New Caney Oaks Apartments evicts Ms. Kelly McClane. Texas eviction suits are heard in justice-of-the-peace courts. They are rare exceptions to the rule that corporations and such like must be represented in courts by lawyers. A landlord organized as a corporation or a limited liability company, etc. may just send an employee or other agent to JP court for an eviction, rather than hiring a lawyer.
The tenant loses by default, then appeals to a Montgomery County Court at Law. After a first setting in front of a visiting judge, the appellate case is reset to the next day. That day, the property manager appears, but neither the tenant nor any counsel for her. The appeal is dismissed because no one was present for the tenant. The tenant said later that she had called the County Court at Law that she would not be able to be present at that latter setting and that someone there said that she would get a notice of the date that the appeal was yet set again to. The tenant got a notice of yet another appearance date, about a month off. On that third setting, the property manager was there, but not McClane nor any lawyer for her. The judge defaulted the appeal in favor of the landlord.

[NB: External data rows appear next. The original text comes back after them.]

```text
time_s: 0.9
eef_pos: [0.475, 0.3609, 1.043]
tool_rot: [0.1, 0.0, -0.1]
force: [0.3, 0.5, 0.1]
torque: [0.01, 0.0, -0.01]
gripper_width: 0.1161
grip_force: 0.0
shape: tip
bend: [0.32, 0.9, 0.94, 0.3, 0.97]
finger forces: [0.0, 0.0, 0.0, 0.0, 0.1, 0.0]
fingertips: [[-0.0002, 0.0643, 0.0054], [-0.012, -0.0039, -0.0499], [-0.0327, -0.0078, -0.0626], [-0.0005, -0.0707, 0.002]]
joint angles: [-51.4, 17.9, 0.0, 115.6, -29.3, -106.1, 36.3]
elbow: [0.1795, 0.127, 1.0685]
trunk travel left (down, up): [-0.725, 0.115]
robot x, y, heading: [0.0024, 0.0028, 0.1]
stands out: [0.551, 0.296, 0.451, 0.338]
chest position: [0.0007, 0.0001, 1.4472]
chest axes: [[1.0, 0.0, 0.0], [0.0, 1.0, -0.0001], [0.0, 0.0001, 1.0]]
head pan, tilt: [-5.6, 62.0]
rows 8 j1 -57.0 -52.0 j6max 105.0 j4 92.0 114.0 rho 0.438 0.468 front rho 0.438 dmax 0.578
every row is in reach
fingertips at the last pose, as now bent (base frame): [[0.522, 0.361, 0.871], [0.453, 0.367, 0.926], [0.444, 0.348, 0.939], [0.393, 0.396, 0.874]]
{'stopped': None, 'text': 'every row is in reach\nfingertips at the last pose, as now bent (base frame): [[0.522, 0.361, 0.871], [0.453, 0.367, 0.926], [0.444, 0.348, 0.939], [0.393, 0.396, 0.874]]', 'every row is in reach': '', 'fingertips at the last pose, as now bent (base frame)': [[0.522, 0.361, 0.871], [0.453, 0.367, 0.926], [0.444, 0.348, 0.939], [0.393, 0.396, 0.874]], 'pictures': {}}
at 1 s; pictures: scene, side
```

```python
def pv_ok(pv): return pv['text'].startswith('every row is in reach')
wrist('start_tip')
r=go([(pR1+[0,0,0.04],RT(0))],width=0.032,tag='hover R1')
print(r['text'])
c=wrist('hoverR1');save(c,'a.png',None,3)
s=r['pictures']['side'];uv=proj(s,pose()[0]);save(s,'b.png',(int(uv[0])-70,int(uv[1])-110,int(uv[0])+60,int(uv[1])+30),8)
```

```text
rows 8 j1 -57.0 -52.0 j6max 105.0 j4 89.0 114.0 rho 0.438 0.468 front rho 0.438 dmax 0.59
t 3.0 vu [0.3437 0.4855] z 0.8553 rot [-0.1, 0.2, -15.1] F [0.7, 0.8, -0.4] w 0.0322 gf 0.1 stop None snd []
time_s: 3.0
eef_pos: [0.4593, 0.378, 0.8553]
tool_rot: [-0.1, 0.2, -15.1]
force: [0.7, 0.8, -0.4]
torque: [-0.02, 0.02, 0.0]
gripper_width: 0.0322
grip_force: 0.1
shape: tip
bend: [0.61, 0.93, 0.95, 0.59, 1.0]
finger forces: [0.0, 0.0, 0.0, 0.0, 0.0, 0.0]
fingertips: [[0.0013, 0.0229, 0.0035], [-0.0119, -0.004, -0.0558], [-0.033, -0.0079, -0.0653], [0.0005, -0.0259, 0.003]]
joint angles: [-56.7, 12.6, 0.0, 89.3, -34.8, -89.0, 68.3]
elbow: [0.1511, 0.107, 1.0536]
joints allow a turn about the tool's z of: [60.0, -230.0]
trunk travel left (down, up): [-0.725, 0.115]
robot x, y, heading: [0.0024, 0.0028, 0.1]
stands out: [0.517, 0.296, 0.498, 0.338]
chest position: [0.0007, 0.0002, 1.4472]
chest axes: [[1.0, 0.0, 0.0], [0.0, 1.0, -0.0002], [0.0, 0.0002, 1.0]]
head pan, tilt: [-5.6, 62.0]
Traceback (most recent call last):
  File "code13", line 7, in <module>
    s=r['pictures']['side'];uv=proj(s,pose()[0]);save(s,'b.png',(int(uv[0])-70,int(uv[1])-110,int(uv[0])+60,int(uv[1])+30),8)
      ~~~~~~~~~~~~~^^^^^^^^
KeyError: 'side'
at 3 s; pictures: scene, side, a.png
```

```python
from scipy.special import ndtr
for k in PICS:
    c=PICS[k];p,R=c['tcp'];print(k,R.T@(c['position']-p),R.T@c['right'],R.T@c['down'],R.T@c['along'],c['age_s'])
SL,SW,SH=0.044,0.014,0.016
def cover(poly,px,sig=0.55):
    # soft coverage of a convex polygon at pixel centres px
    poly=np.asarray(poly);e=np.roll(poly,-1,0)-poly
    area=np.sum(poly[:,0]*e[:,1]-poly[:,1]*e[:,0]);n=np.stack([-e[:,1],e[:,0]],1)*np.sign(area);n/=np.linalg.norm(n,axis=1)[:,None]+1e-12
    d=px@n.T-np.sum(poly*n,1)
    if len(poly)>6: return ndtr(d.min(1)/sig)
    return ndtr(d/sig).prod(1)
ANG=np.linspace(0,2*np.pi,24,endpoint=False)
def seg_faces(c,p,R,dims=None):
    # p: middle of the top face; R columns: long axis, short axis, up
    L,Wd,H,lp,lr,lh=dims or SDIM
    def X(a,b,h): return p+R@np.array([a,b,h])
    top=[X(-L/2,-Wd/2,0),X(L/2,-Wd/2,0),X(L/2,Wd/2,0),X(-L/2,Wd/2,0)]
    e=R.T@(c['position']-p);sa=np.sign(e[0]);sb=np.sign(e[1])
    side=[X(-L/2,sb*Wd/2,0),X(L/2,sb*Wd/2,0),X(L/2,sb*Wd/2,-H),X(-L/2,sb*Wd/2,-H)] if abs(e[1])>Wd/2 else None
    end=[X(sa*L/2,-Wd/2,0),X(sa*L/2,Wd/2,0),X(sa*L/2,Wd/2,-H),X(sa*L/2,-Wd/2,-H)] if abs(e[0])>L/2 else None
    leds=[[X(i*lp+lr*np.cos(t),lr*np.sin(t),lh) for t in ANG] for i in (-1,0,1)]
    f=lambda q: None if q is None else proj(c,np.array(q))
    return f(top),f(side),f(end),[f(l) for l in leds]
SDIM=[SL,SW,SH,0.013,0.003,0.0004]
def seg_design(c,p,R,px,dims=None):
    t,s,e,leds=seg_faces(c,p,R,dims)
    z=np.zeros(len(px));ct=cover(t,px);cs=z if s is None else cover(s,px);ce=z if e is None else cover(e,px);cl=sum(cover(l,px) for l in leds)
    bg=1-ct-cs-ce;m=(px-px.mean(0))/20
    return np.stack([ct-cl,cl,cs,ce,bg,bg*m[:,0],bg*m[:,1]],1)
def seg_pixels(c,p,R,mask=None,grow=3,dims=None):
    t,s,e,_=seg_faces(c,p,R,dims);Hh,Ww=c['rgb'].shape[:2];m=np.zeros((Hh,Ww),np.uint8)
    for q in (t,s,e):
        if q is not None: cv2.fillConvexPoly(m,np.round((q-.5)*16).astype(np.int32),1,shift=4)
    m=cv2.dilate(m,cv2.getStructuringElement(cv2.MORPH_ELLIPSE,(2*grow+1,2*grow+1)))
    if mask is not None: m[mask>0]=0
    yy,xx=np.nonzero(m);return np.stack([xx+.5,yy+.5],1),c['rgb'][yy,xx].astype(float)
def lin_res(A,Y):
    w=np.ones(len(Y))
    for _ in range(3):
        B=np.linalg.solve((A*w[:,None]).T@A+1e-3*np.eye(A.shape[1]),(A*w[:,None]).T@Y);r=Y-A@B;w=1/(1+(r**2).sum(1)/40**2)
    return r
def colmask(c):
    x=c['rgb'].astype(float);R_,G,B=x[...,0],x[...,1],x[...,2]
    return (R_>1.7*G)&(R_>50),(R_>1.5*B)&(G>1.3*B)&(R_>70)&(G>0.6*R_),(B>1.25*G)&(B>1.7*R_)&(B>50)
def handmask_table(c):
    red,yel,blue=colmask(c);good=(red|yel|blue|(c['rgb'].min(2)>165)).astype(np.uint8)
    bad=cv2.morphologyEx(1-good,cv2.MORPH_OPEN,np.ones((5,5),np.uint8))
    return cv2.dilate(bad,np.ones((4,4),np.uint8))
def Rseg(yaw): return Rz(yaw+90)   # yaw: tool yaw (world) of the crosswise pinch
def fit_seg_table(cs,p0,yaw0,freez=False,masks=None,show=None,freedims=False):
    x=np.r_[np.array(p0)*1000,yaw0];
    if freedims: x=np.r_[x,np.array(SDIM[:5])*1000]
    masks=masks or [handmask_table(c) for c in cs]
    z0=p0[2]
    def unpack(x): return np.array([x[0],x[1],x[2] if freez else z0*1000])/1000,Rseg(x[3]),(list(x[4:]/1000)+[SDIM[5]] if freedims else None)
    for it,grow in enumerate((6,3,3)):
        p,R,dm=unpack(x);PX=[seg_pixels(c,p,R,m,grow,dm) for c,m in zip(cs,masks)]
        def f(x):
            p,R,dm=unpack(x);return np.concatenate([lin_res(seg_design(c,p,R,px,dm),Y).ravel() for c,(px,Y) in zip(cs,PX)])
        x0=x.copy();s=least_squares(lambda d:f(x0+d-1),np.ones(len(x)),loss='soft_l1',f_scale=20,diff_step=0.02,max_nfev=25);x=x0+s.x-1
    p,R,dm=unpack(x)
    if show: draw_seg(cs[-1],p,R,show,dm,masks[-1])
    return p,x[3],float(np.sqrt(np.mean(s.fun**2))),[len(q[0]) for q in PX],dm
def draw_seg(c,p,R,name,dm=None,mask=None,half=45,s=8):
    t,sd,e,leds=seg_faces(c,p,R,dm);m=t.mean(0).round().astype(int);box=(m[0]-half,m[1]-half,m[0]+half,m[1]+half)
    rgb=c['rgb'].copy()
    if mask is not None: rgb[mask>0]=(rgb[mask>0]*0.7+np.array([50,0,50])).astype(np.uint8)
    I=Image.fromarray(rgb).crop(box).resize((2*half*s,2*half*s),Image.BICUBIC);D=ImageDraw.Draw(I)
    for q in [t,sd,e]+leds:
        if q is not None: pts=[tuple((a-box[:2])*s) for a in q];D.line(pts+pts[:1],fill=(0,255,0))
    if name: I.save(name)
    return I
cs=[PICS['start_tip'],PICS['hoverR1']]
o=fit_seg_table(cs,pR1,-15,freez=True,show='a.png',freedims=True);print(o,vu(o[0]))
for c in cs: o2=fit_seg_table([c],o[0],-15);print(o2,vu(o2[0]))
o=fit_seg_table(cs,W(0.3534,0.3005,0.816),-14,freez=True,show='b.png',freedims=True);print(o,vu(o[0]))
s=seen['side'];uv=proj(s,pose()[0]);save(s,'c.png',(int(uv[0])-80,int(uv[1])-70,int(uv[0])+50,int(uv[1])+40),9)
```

McClane said that she was late because she couldn't find a parking space in or near Montgomery County's courthouse square and just drove around and around as the time ticked away (The courthouse public parking lots are the Baptist Church parking lot to the north northeast, the county parking garage to the west, and lots one and two blocks to the south. In and next to courthouse square are meticulously policed metered spaces.). With the aid of counsel, she files a motion for new trial, an amended motion, and, apparently, a second one-- the second with exhibits and an affidavit. The county court at law overruled it and made a finding that the visiting judge at the first appellate proceeding did not have an order of appointment for that court, that that judge dismissed the appeal, and that a motion for new trial had been granted between the first and second appellate proceedings because of the lack of a judge's appointment in the first proceeding. As to the second one, the county court at law judge ruled that that the appellant had legitimately defaulted.
McClane appealed to the Court of Appeals at Beaumont. Justice David Gaultney, writing for a panel including Justices Charles Kreger and Hollis Horton, held that the eviction wasn't moot because McClane had put the adequacy of the notice to vacate in issue in her case and the lease had a holdover provision and she had not vacated the apartment. They held that the last county-court-at-law judgment was the final judgment in the case (which affects-- among other things-- court-of-appeals deadlines), because it was the first signed judgment. A first judgment was orally pronounced from the bench, but was never entered in writing. Lastly, they held that none of the exceptions that would allow New Caney Oaks to be represented by a non-lawyer in the county court at law would apply, and, therefore, the case had to be reversed and remanded.
Courts of appeals hate default judgments.
It is also good to find out what my old friend Richard Tomlinson-- a stalwart civil advocate for the poor-- is doing these days; he's apparently a senior counsel for Lone Star Legal Aid in Houston.
McClane v. New Caney Oaks Apartments, ___ S.W.3d ___, No. 09–13–00284 CV (October 31, 2013, Tex. App.--Beaumont,, no pet. h.)